Attack helicopters take off in the darkness from the deck of a US warship off the Iranian coast. Shortly afterwards they hover over the Iranian container freighter “Touska”. Marines rappel onto the freighter and take control of it. On Monday night, the US military captured on video how American soldiers boarded an Iranian ship for the first time.
The US planned a new meeting with Iranian negotiators in Pakistan on Monday, but the confrontation in the sea off the Strait of Hormuz threw the negotiations into question. Iran hesitated to accept the meeting and said it fired drones at American warships.
US President Donald Trump had ordered Iranian ships to be captured to enforce the American naval blockade of Iranian ports. Washington is thus stumbling into a so-called escalation trap: America is becoming increasingly involved in a conflict that it actually wants to end.
According to the Reuters news agency, Trump indicated on Monday that he would end the naval blockade. Pakistani Chief of General Staff Asim Munir told the president on the phone that the US blockade was an obstacle to the planned peace negotiations. Trump then promised to think about it.
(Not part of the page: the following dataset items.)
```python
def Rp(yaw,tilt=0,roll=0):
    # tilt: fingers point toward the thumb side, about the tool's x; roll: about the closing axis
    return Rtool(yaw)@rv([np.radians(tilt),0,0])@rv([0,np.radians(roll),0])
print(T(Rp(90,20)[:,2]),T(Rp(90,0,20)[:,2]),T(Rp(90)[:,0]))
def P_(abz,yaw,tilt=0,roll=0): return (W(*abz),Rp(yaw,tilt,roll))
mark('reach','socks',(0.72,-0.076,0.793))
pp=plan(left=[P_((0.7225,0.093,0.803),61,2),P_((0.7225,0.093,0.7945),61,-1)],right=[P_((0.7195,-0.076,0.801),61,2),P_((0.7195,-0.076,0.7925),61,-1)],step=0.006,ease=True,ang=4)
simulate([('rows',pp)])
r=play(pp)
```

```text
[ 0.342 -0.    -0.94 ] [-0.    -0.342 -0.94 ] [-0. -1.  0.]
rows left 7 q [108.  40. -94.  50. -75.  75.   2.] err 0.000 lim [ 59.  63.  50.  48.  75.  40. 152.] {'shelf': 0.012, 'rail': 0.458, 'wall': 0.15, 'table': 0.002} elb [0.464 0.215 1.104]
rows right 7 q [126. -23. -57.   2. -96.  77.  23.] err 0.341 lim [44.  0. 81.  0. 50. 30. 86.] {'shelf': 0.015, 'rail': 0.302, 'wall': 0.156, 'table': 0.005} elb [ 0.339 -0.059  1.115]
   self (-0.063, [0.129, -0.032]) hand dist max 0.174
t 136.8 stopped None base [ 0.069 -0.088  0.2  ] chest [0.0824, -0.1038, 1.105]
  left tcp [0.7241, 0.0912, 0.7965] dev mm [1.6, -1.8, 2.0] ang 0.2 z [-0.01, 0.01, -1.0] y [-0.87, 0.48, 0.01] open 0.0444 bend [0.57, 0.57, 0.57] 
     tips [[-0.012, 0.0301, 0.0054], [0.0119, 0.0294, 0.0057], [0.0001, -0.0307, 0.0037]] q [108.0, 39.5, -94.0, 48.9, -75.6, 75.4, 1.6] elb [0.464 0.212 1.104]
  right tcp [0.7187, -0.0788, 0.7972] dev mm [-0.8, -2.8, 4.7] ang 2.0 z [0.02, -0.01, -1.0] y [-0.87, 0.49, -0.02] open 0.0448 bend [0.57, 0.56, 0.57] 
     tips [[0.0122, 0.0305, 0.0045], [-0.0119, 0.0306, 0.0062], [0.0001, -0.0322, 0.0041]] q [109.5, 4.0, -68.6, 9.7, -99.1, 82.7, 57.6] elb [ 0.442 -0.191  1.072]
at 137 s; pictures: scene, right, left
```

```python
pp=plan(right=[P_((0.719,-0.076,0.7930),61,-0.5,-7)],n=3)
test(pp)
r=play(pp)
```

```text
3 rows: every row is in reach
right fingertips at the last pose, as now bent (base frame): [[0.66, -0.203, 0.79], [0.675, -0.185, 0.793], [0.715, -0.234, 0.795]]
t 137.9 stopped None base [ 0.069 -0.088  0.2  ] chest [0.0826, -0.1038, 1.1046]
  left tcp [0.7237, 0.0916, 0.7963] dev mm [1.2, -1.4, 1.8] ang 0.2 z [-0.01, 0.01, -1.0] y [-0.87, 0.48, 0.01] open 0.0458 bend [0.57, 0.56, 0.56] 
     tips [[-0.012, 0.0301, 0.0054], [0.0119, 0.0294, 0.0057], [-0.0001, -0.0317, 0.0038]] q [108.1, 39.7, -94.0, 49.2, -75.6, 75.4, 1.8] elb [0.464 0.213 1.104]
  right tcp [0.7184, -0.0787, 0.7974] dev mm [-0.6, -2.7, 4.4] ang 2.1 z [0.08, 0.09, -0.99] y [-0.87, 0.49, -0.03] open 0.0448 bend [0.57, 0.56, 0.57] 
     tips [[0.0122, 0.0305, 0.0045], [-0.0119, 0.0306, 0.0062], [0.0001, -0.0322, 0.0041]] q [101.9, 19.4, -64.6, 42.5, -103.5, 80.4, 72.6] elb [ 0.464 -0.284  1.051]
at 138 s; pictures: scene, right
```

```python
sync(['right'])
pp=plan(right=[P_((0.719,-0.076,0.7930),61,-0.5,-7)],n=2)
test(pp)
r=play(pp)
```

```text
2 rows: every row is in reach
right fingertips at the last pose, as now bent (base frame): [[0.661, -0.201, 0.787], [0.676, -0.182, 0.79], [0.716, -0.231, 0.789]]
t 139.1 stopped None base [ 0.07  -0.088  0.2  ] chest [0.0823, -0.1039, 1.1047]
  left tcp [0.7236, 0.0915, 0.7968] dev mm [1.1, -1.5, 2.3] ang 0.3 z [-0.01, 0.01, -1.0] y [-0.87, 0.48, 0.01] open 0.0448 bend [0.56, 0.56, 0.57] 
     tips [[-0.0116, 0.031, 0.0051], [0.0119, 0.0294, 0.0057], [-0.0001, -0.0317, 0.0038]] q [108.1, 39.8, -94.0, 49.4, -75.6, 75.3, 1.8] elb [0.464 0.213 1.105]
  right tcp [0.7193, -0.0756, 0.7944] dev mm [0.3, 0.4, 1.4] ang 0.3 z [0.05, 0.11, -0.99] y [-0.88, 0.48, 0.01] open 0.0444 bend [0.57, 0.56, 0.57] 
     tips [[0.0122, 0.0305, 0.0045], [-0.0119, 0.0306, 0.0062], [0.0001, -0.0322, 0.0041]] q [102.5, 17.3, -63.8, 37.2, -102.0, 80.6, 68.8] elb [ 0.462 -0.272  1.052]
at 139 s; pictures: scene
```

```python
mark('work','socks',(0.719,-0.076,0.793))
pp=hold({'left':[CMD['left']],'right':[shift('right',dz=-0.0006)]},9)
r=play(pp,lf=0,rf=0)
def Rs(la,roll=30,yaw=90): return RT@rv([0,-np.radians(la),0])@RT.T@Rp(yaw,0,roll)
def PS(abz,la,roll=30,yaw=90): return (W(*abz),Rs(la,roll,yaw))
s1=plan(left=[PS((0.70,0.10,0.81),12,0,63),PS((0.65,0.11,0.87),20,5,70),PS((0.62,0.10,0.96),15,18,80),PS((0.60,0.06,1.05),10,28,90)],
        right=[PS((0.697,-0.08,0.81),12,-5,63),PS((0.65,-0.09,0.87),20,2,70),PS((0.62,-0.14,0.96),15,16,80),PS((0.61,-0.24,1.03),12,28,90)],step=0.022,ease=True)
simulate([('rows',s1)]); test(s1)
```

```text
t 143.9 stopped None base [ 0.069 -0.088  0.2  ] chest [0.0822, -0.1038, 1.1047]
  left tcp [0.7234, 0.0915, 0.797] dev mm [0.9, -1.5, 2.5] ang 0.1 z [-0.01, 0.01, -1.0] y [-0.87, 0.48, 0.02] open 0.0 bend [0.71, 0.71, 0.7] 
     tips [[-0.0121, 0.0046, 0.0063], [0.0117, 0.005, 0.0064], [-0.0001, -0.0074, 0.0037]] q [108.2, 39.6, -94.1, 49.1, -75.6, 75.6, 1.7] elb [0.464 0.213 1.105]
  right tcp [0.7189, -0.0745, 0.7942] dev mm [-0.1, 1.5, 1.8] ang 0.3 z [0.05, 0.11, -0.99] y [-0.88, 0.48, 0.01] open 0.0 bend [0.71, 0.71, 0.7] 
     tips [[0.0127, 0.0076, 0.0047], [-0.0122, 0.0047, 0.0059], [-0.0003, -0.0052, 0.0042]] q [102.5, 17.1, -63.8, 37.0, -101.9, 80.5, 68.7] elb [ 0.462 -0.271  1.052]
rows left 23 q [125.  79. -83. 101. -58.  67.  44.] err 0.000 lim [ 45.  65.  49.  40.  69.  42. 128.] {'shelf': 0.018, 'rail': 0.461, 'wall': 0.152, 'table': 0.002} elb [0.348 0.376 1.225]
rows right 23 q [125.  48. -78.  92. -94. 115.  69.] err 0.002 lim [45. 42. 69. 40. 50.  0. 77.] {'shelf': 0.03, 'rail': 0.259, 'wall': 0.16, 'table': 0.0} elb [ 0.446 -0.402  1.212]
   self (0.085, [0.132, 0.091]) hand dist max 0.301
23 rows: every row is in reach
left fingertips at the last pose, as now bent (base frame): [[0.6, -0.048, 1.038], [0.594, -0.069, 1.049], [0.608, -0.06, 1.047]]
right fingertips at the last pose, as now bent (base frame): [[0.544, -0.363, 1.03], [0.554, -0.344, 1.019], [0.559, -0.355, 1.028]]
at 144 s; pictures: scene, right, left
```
The US Central Command responsible for the Middle East said that the crew of the Touska had been warned but had not stopped the ship. A US destroyer then fired several shells into the freighter’s engine room, bringing the ship to a standstill.
The marines then boarded the freighter, which, according to Iranian sources, came from China and was headed for the Iranian port of Bandar Abbas. It was not known what the “Touska” was carrying. Iranian forces responded by firing drones at US ships, state media reported.
The high command of the Iranian army said that the military would refrain from attacking the US soldiers on the ship until further notice out of consideration for family members of the crew on board the “Touska”. Once the crew members and their families are safe, the “terrorist US military” on the ship will be targeted.
Trump linked the announcement of new peace talks with the attack on the Touska because he wants to force Iran to make concessions. Before the attack, he said his deputy J.D. Vance and other US negotiators would arrive in Pakistan on Monday evening for the planned second round of negotiations with Iran. Trump threatened that the meeting would be the last chance to prevent the war from continuing.
The current ceasefire expires this Wednesday. Both sides had spoken of progress in their contacts in recent days. The aim is to reach a framework agreement that should contain limits on Iran’s nuclear program, the opening of the Strait of Hormuz and the dismantling of economic sanctions against Iran.
Experts doubt that the Iranian regime will be impressed by Trump’s threats. Since the beginning of the war, the US President has threatened to destroy Iran several times, but then switched to negotiations. Trump’s hint of a U-turn on the naval blockade could be a new example. If the talks fail, Iran wants to completely close the Strait of Hormuz again and begin new attacks on the oil and gas industries of the Arab Gulf states. Global oil prices rose again on Monday.
Trump’s demand that Iran submit to all US conditions will strengthen the Iranian Revolutionary Guard’s determination to resist the US, wrote political scientist Robert Pape from the University of Chicago on X. “This is an escalation trap that is unfolding before our eyes.”
The Iranian government said on Monday that it had not yet decided whether or not to send a negotiating delegation to Islamabad. Host Pakistan nevertheless prepared the luxury Hotel Serena in Islamabad for the negotiations. The first American-Iranian meeting had already taken place in the Hotel Serena.
Basically, Iran has an interest in reaching an agreement with Trump. A peace agreement could bring the Islamic Republic a non-aggression guarantee from the USA, the release of frozen billions in assets and the necessary calm for the reconstruction of the war-torn infrastructure. President Masoud Pezeshkian said on Monday that all options for a diplomatic solution should be exhausted, even if suspicion of the US is appropriate.
This distrust comes as Trump ordered attacks on the Islamic Republic twice – last June and late February – during ongoing negotiations with Iran. The leadership in Tehran fears that the negotiations in Islamabad could also be a diversionary tactic for the Americans before new attacks, says Vali Nasr, Iran expert and former advisor to the US State Department. Intentionally or unintentionally, Trump “undermined diplomacy and made a new war more likely,” Nasr wrote on X.